Bipolar Transistors still mystify me. Gotta spend more time in Horowitz and Hill and play with SPICE.

Thanks again.

Phil

An emitter-follower will follow the voltage of the base (hence the name) so you’ll just get 5v out again, minus the Vbe drop (0.7v). This is what I’d try:

http://www.hhhh.org/wiml/tmp/ckt/pnp1.png

R1/Q1’s job is to convert the microcontroller’s output of “+5v or 0v” into “connected to ground or floating”. R2/Q2 does the actual power switching. You can almost, but not really, get rid of R1/Q1 by programming the uC’s output port to be high-Z, because the port will still have input protection diodes keeping the pin’s voltage between the uC’s supply rails. Most microcontroller data books have a schematic of what their pin’s circuitry looks like for each kind of I/O pin, which is good for that kind of detail.
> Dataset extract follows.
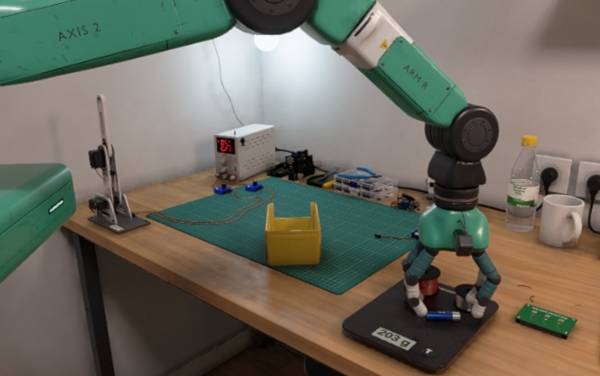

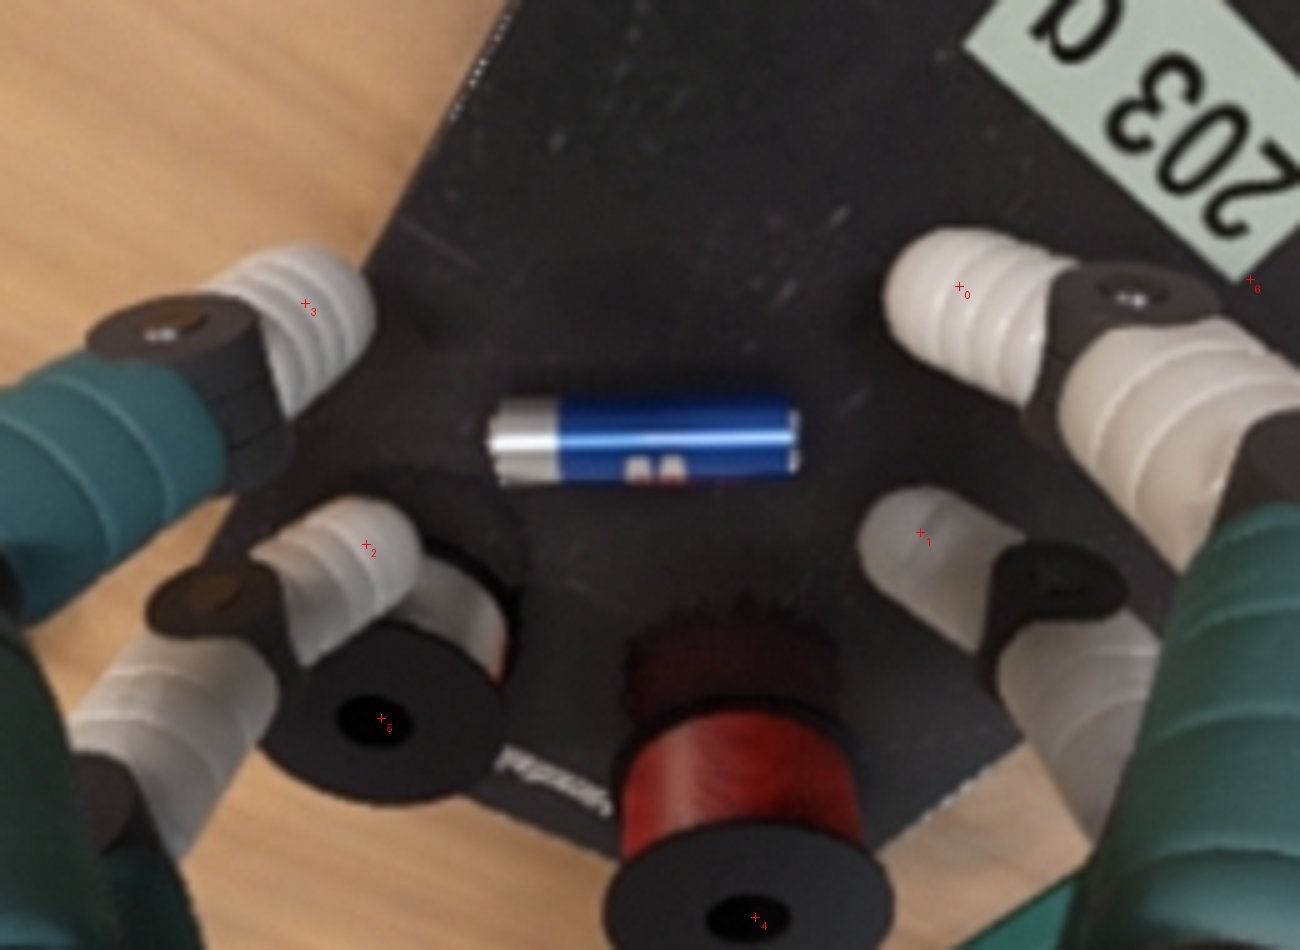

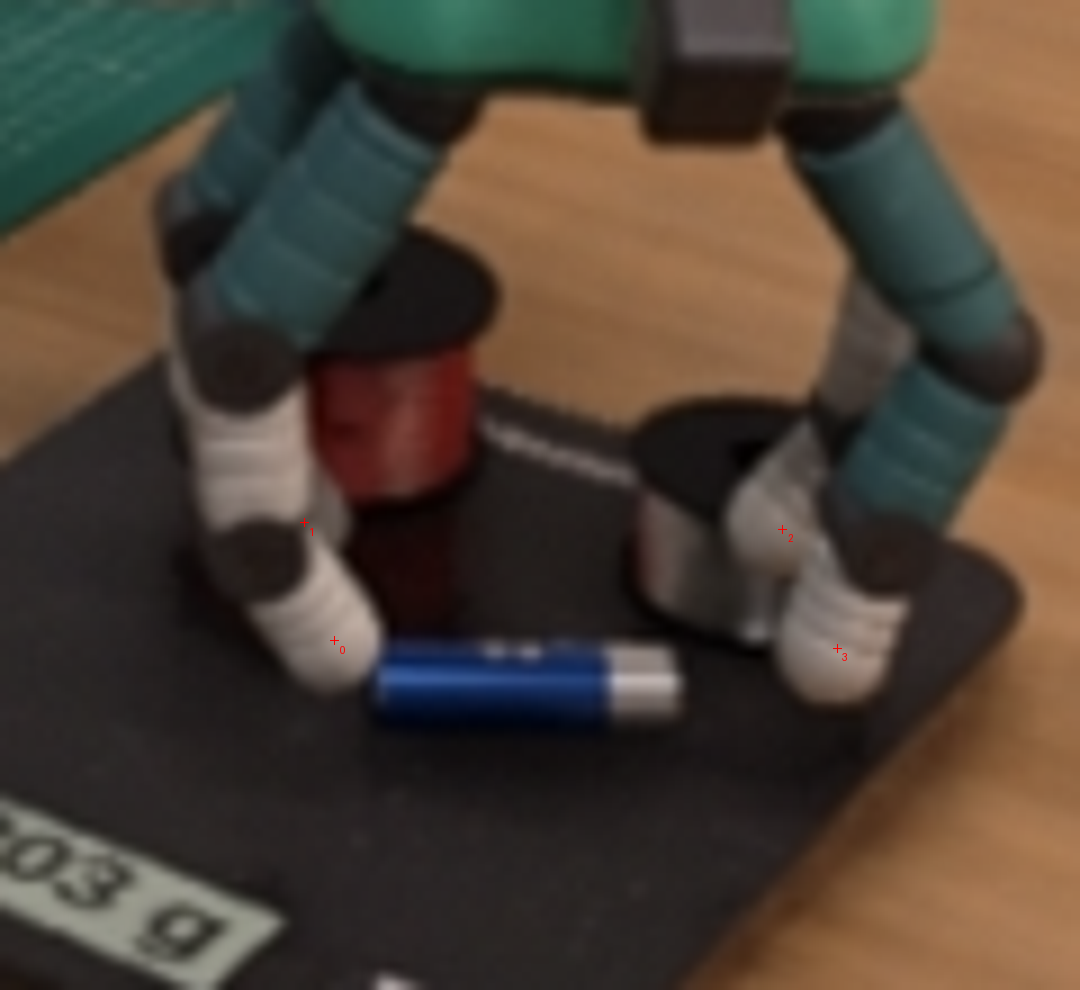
AFAIK there’s no reason not to use a FET for this if you’re more comfortable with them than with bipolars.

thanks for all the help. I was considering a fet but think I would have

to go to logic level devices (or use a more complex triggering scheme).

I put together the various circuits in SPICE and they make a tad more sense

to me now. I like the 1 transistor inverter:

http://www.geocities.com/pcbs4less/5to12.gif

SPICE and breadboard says it works. Current through R2 (4.7K) is a little

above 4mA so it seems a little high on draw. Given the cost and

compactness, this makes a lot of sense to me. I’ll just need to invert

the bits when I output them Any reasons why not to use this one?

Phil

That’s good as long as the 12v side doesn’t draw much current. (For some reason I thought you were using this to switch the module as a whole on and off. For a logic input, this circuit is fine. At least, it’s worked when I’ve used it. )
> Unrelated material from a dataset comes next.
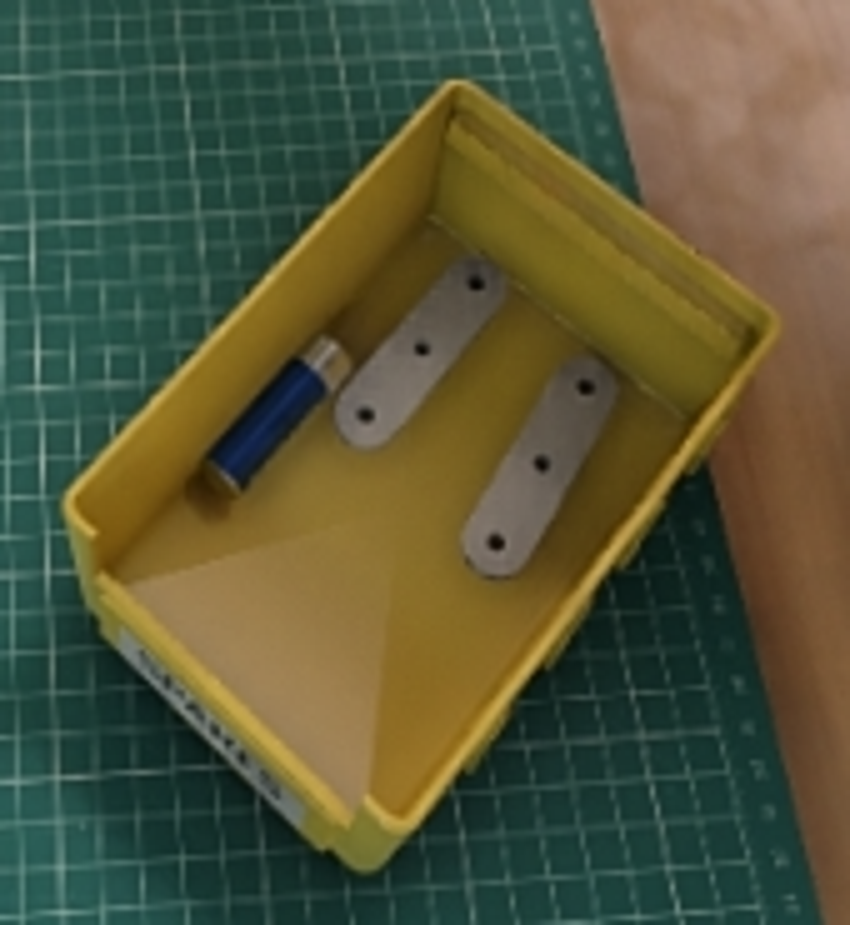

The larger the current draw, the smaller R2 has to be to keep the ‘on’ voltage near +12v, and then R1 has to be smaller (and the transistor beefier) to pull the ‘off’ voltage down near 0v, and you end up just burning a lot of power in the resistors.
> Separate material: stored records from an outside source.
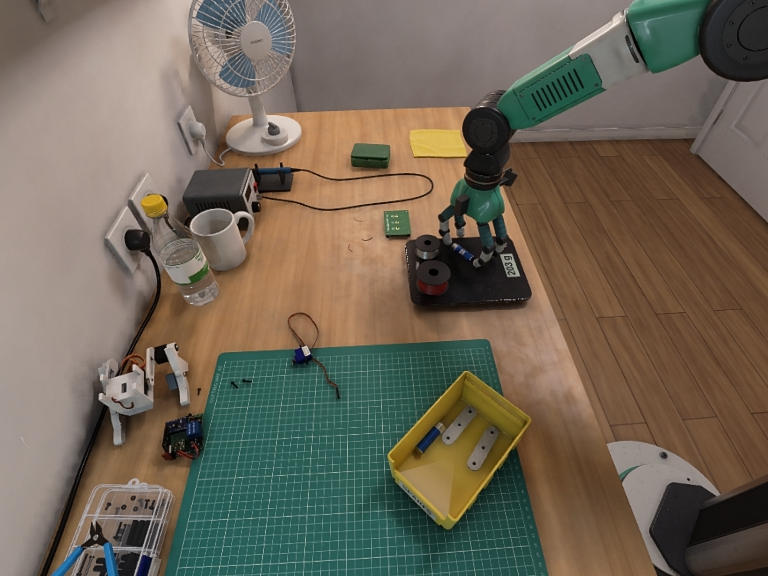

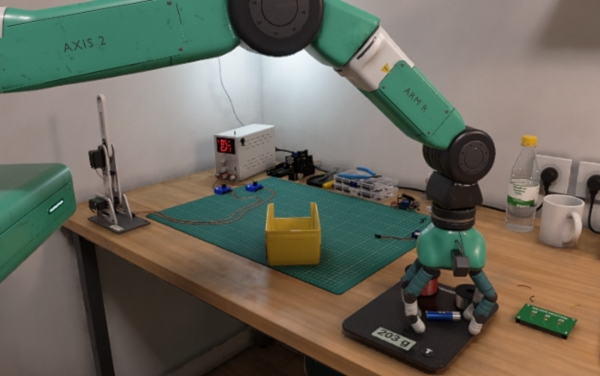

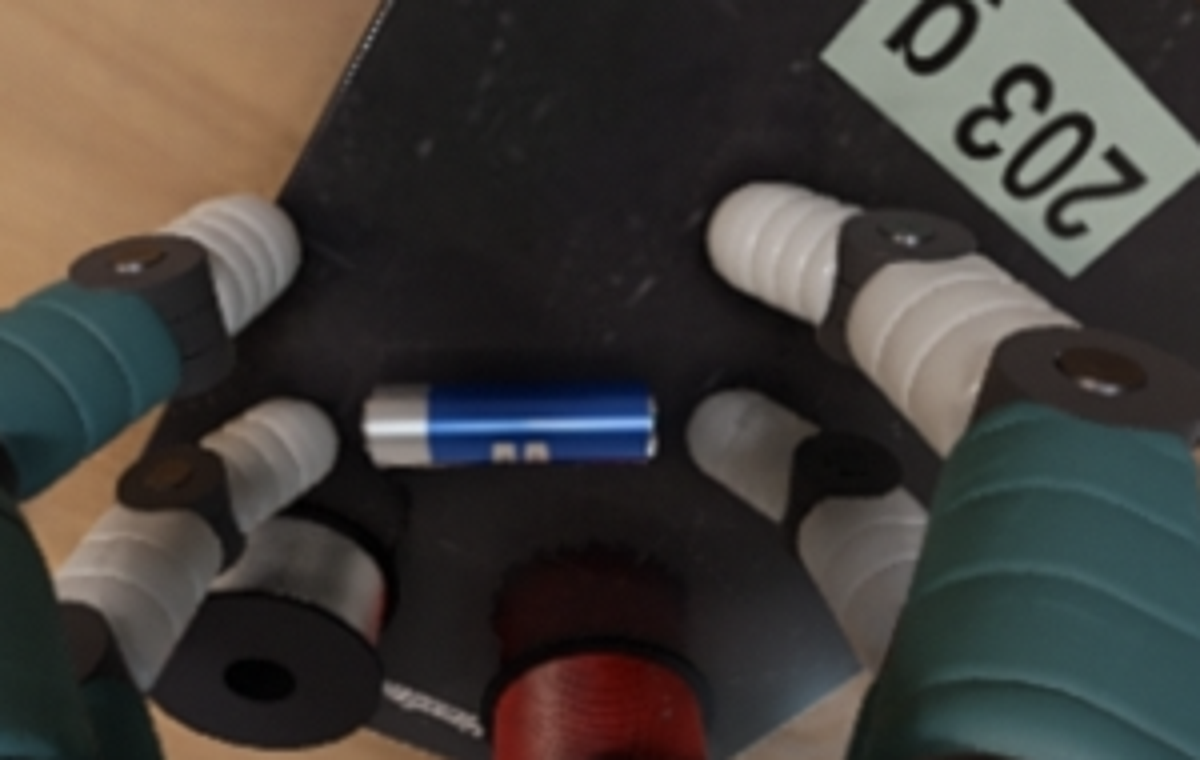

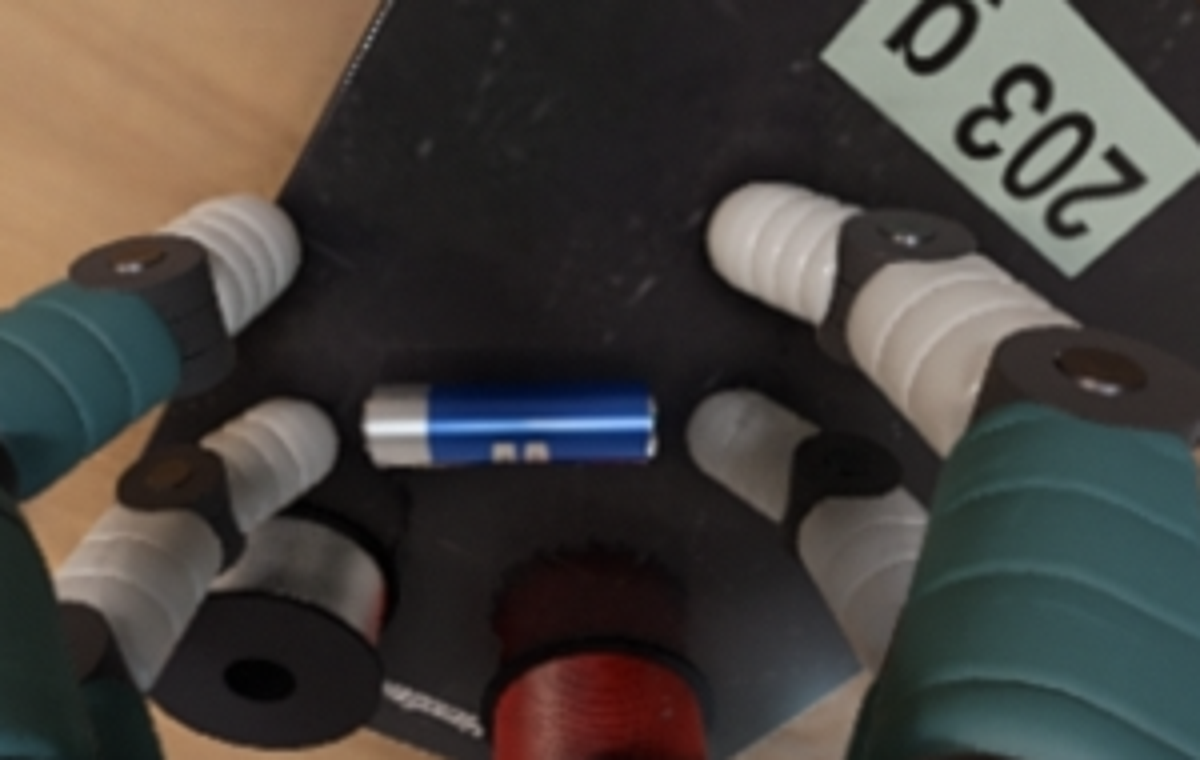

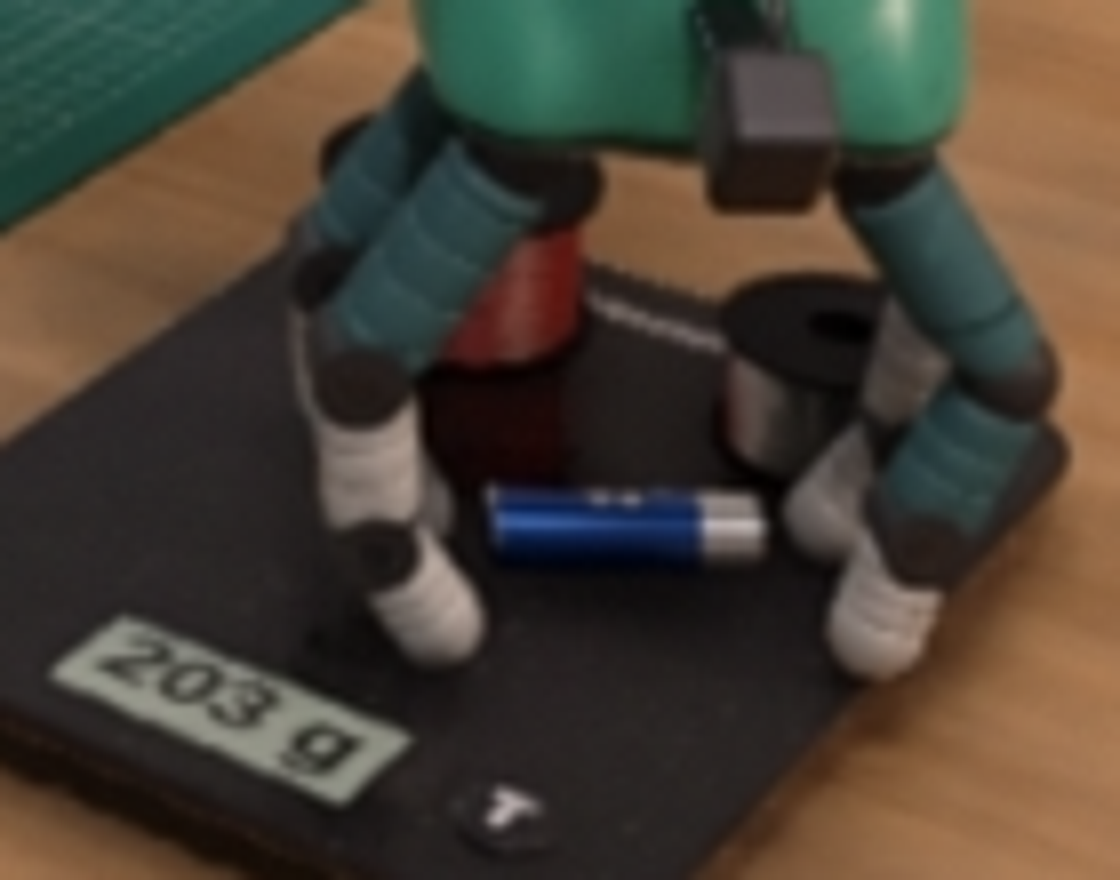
I thought I posted this yesterday but must have muffed something…

I can see how you thought that, I should have been clearer.

On the topic of switching power to the unit, I would like to avoid the voltage

drop from the bipolar transistor as the input signal high can not exceed Vcc,

per the datasheet. So, I’m looking at a P Channel MOSFET to do this. The

circuit is cobbled from Horowitz and Hill and is similar to Wiml’s with the

exception of using a P channel MOSFET in place of Q2.

http://www.geocities.com/pcbs4less/p-mos.gif

I SPICED this and it appears to do what I want. R1 can be fairly high - even

at 100K, the circuit simulated just fine. R2 simply needs to pull the voltage

up to 12V when the Q1 is off so it can be fairly high. I’ve simulated 1K to

10K with no apparent problems. The good news is that Load sees a full 12V.

Its not super fast - turn on takes about 8 uS and off takes around 60 uS

with a 4.7K R2. Higher values of R2 slows it way down but draws less

current, engineering trade-off to be made here.

Of course, the load must not cause Q2 to exceed it’s current spec.

Any thoughts on this? Should I have a resistor between Q1 collector and Q2 gate?